And you know with anybody when it's time to -- well not time -- when you are down and out or on your death bed, every -- I don't care who you are, you're going to scream out to God, you know and he's going to answer and it's up for your to answer his calling.

And you know basically, it was nowhere else we could turn but to God, you know God help us, you know and we was like, yo, we're very thankful for everything that happened and this and that and if only we could, you know, just kick butt, you know. Get back to what we was all about, but we had to make that adjustment in our minds ourselves, you know what I'm saying? But, it was like really a down time, I mean the women, it was like the worst time for Run DMC of sex, drugs, and rock 'n roll.

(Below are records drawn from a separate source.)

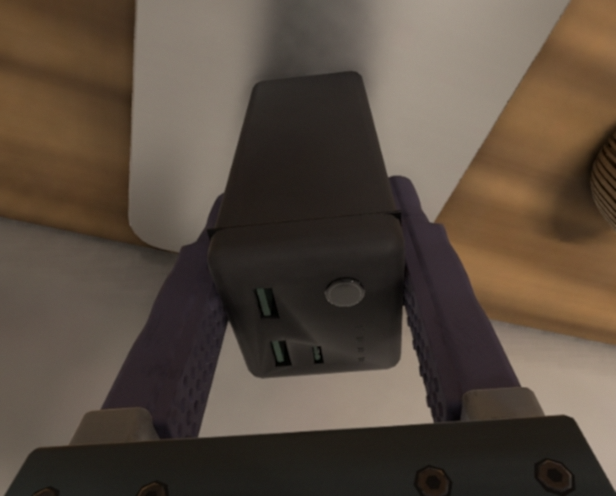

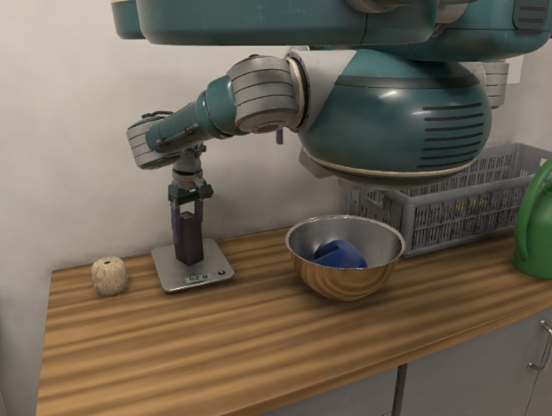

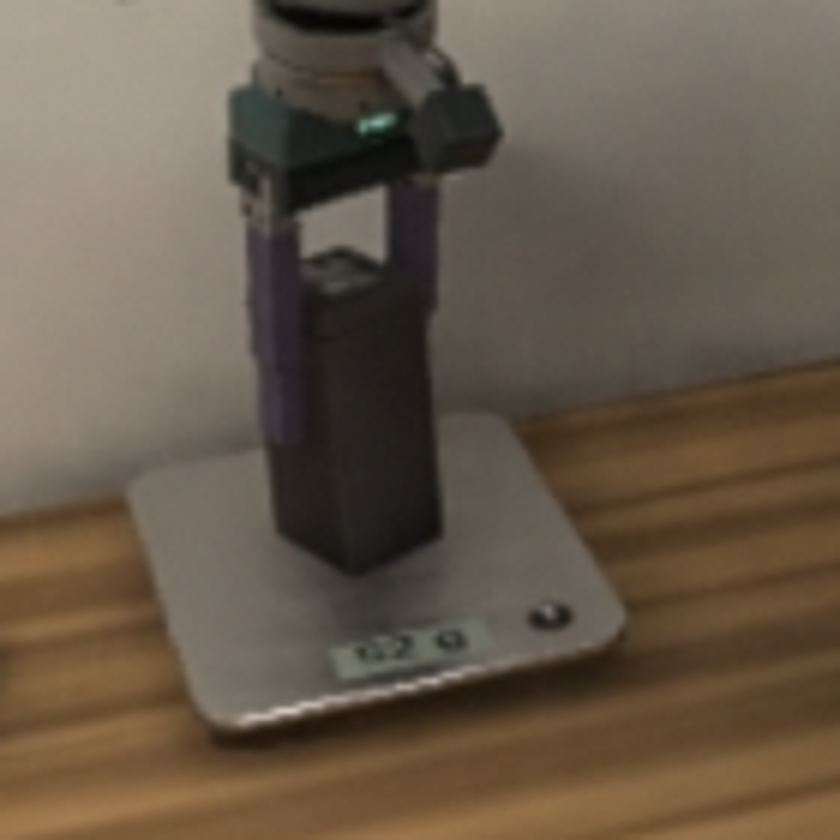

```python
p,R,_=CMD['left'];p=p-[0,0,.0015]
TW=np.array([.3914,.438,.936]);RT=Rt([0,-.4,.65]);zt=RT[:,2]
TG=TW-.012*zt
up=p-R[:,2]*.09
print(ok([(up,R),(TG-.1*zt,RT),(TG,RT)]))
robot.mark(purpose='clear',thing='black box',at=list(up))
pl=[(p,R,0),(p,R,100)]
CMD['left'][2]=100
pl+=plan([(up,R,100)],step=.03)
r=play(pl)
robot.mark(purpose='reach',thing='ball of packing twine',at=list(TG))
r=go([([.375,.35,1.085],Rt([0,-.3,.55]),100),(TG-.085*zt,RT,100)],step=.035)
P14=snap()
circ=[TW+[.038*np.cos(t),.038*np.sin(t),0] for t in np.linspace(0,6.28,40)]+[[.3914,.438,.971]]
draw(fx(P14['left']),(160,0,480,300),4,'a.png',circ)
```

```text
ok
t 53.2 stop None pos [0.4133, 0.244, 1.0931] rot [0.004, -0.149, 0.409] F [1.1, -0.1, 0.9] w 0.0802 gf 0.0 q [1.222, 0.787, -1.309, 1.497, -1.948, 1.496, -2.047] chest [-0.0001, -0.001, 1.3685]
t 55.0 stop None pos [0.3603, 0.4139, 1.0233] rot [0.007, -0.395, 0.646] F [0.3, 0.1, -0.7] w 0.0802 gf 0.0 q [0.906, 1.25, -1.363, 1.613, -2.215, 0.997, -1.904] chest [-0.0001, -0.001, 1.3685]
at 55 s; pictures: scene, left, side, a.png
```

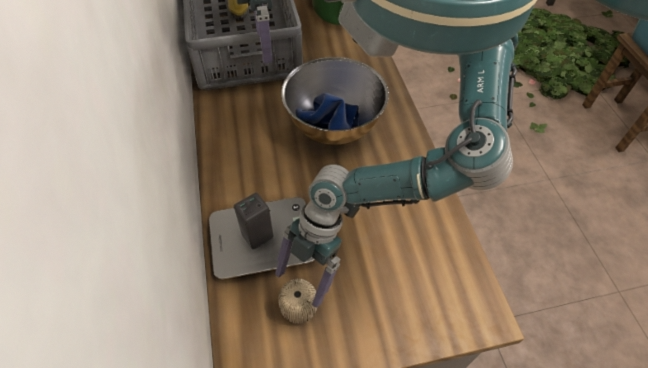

You know all that stuff that you think, I'm not going to go that way, I'm not going to happen to us, and it was like really a bad time for us.

GROSS: And so, when you -- when you were born again how did that change your music and your lifestyle?

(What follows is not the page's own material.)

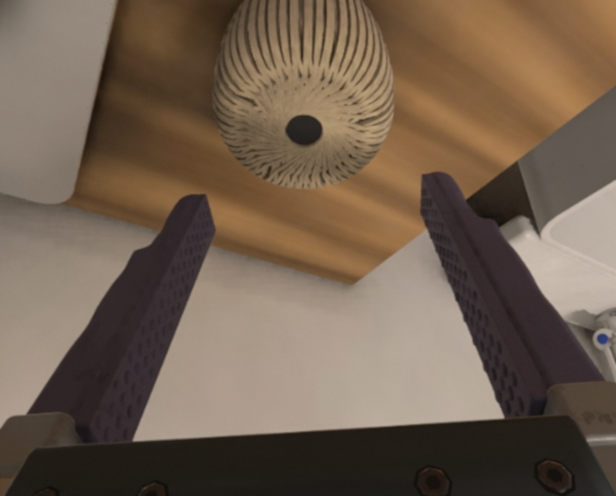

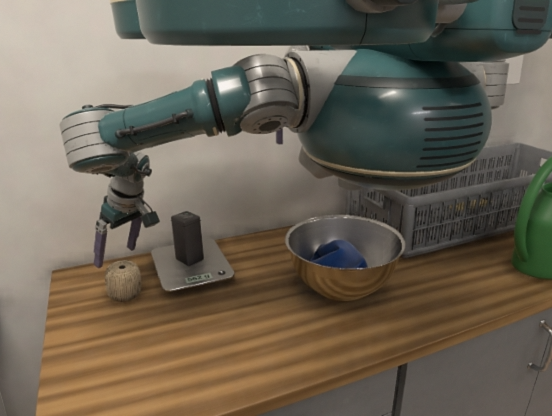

MCDANIELS: Well, you know, it cleaned up our lives, we stopped smoking refer, stopped drinking beers, stopped sleeping with every, you know, every groupie that you know and stop running around with the drug dealers and the wrong crowd and you know, that's why we named the record "Down with the King," because we say wow! we're the only rap group that's been here for -- you know at the time we was out for 10 years.

We was the only rap group that's been together for 10 years, everybody else in the business broke up and we realized that we had a marriage here and we was like, yo, this is really like a marriage, because we're still here, even though our popularity was down people still gave us respect.

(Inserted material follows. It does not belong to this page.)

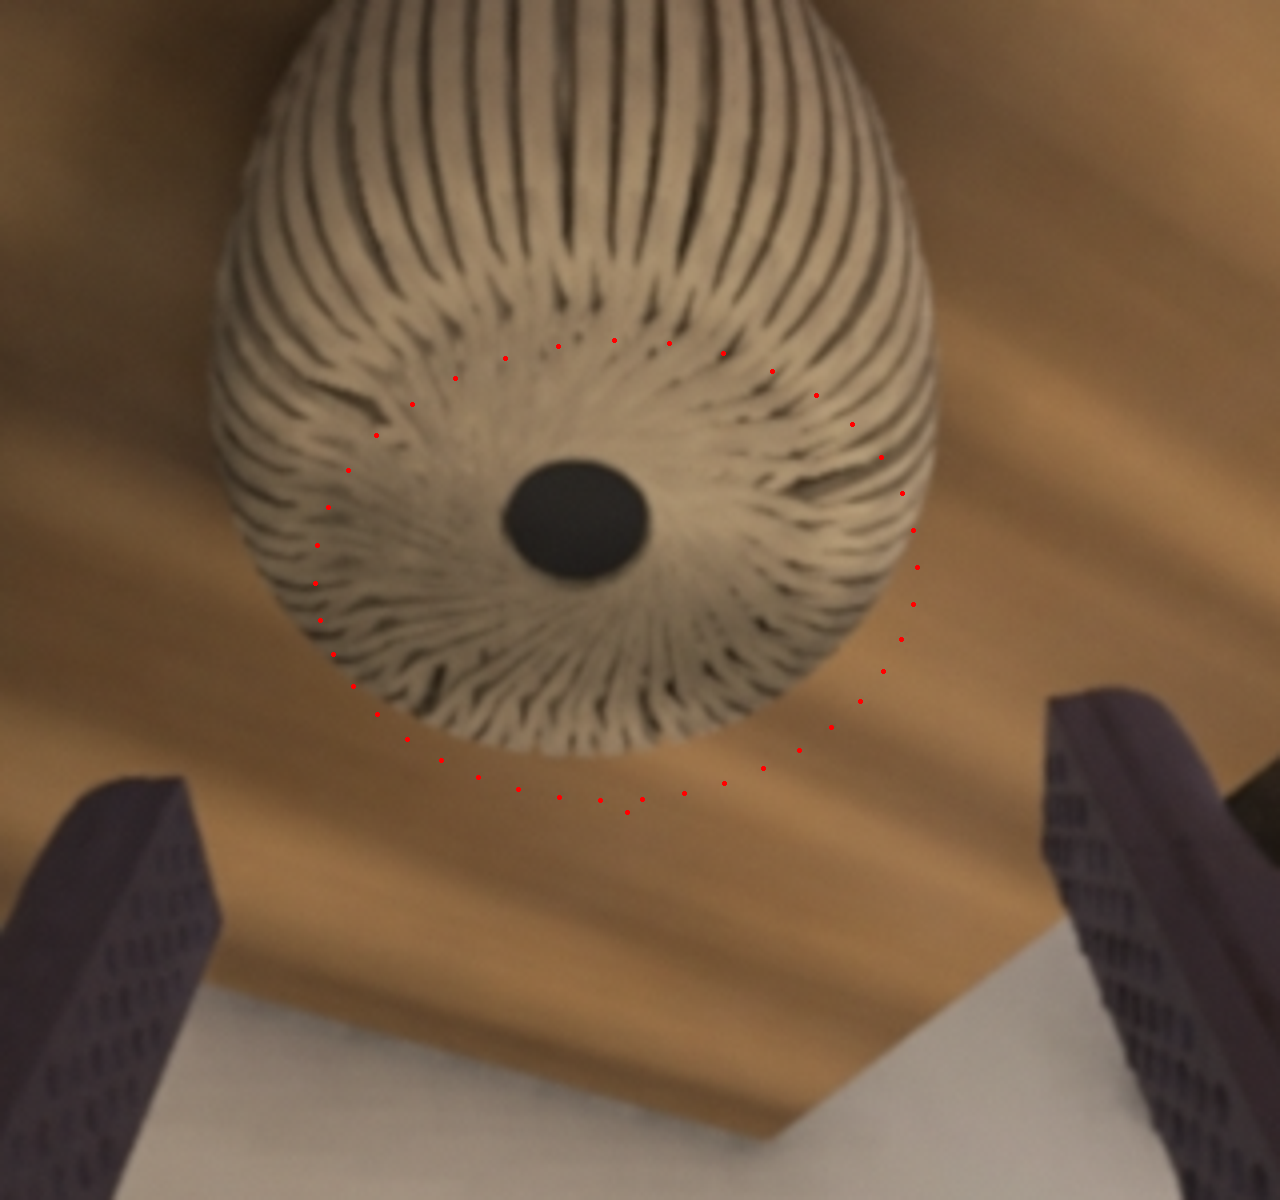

So, we was like, all right we going to dedicate one of these records on this album to God and that was -- that record became the single and that single became the name of the album.

GROSS: Down with the King.

MCDANIELS: Down with the King.

GROSS: Why don't we hear that.

MCDANIELS: OK.

(BEGIN AUDIO CLIP, SONG "DOWN WITH THE KING")

MCDANIELS SINGING: I'm taking the tours
I'm wrecking the land
I keep it hardcore cause it's dope man
These are the roughest, toughest words I ever wrote down
Not meant for a whole like a slow jam, check it

Sucker MC's could never swing with D
Because of all the things that I bring with me
Only G-O-D could be a king to me
And if the G-O-D be in me then a king I'll be.

The microphone is branded when it's handed to me
I was planted on this planet and I plan to MC's
The MC fiends always seem to agree
That I rock a the world and the society

Outrageous on the stages with a tune of verse
I give praises from these stages just to the universe
My voice is raw, my lyrics is long
I keep it hardcore like you never saw, you wanna be.

Down with the king, you wanna be
Down with the king.

You know you wanna be, wanna be, you wanna be...

GROSS: That's Run DMC, we'll talk more with co-founder Darryl McDaniels after a break.

This is FRESH AIR.

GROSS: Back with Darryl McDaniels, co-founder of Run DMC.

The group has been together -- well, you've been recording since what, 1982?

MCDANIELS: Yeah.

GROSS: ... and started performing even before that.

MCDANIELS: Yep.

GROSS: Extraordinarily long, I mean for any group, but -- but particularly, I think in the world of rap.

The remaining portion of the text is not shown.